Cartel: Mães Componentes: Sylara : Mais – Um; Hítala Gomes; Lara Moysés; Tânia Prates

Ao longo dos anos a instituição familiar sofreu modificações, os novos modelos de família são influenciados não só por uma compreensão diferenciada desta instituição, mas também por avanços científicos. Temos casais homoafetivos, mães sozinhas, casais heterossexuais, casais que optam pela adoção ou que tem um animal doméstico como membro da família.

A família é questão de laço social para os seres falantes. O discurso não exclui a biologia, mas “[...] a família universal biológica não existe. O que existe são formas particulares de laço de parentesco, variáveis segundo espaço e tempo”. (AFLALO, 2018, p.116)

Hoje, as incertezas do pai e, também da mãe, só mostram como o importante aqui não é o título, mas as funções que homem e/ou mulher decidem ocupar. A função materna, por exemplo, pode até ser encarnada por um homem, mesmo que ele não queira ser mulher. Afinal, o avanço da ciência possibilita hoje que os homens possam e queiram ter filhos, independente de uma mudança de sexo.

Diante dessa nova ordem familiar, hoje é o filho que faz a família existir, e assim transexuais operados podem se utilizar da Procriação Medicamente assistida (PMA) e terão seus filhos da mesma forma que casais homossexuais, sendo pela via da adoção ou ainda dos filhos nascidos de uma gestação para outro (GPA). No Brasil, esta ocorre sob determinadas condições, desde que não para fins comerciais.


Além disso, a medicina também é usada para casais com problemas de esterilidade. O que se nota é que tais avanços científicos e as transformações pelo direito, emancipam o desejo de se ter um filho, e isso torna-se independente da relação com o outro sexo.

Fica mais clara a disjunção entre a mulher e a fêmea naturalmente mãe, e isso demonstra que não há a naturalização da maternidade ou o que o senso comum chama de instinto materno.
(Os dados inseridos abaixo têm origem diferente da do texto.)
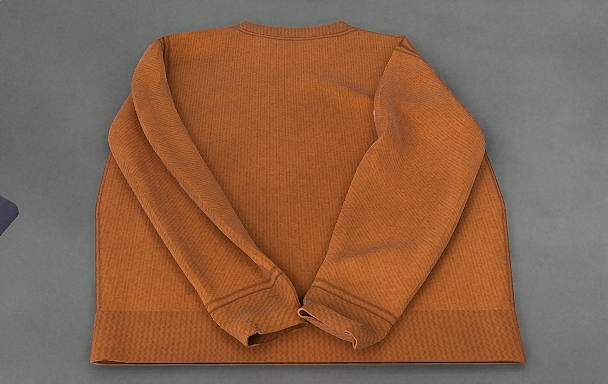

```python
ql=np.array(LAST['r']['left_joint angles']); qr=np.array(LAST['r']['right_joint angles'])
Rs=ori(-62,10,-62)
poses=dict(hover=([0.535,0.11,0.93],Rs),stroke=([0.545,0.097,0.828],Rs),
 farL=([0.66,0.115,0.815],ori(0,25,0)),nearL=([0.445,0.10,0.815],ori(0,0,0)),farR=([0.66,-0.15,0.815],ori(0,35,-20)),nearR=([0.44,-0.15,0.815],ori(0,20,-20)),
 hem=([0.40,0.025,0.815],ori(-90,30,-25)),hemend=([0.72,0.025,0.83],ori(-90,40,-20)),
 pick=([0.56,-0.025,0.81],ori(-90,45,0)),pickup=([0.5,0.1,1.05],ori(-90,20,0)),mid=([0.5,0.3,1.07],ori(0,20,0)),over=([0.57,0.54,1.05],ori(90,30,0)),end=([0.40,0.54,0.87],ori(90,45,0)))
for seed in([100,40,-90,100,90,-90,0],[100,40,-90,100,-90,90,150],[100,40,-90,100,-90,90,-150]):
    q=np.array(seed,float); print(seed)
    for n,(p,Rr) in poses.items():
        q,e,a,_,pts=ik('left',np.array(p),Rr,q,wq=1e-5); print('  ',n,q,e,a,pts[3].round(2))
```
Portanto, de acordo com Laurent (2018, p.34), “[...] a filiação não se esgota nem na concepção, nem no nascimento, nem na família”.
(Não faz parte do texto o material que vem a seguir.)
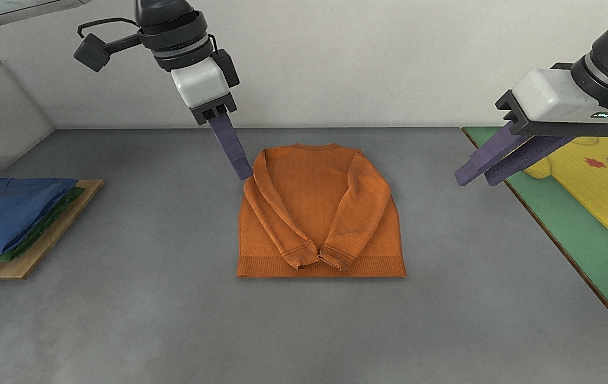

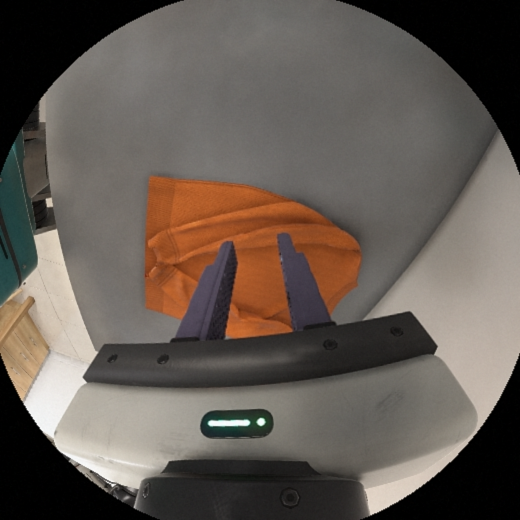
Dessa forma, Lacan (1969) marca a necessidade de um desejo que não seja anônimo, ou seja, a função materna relaciona-se a um interesse particularizado por aquele indivíduo. A mãe é a primeira figura que responderá ao apelo da criança, tornando-se também, uma mãe simbólica que exerce uma função de mediação, necessária na manutenção da vida da criança. Por outro lado, o pai encarna uma função de barrar o gozo, sendo então um representante da lei, ou seja, aquele que permite um corte nesta relação dual mãe-criança, garantindo, assim, a singularidade do sujeito.

Não se define o que é ser homem ou mulher fora da linguagem ou fora do discurso, “[...] discurso no qual nos banhamos, patinhamos, do qual somos efeitos.” (BROUSSE, 2018, p.55) Este mesmo discurso diz muitas vezes As mulheres nasceram para ser mães.

De acordo com Brousse (2018, p.57): “No sistema simbólico, o feminino, inseparável do masculino, responde ao mesmo funcionamento lógico. Dizer, por exemplo, as mulheres não nasceram para serem mães participa da mesma lógica que as mulheres nasceram para serem mães”.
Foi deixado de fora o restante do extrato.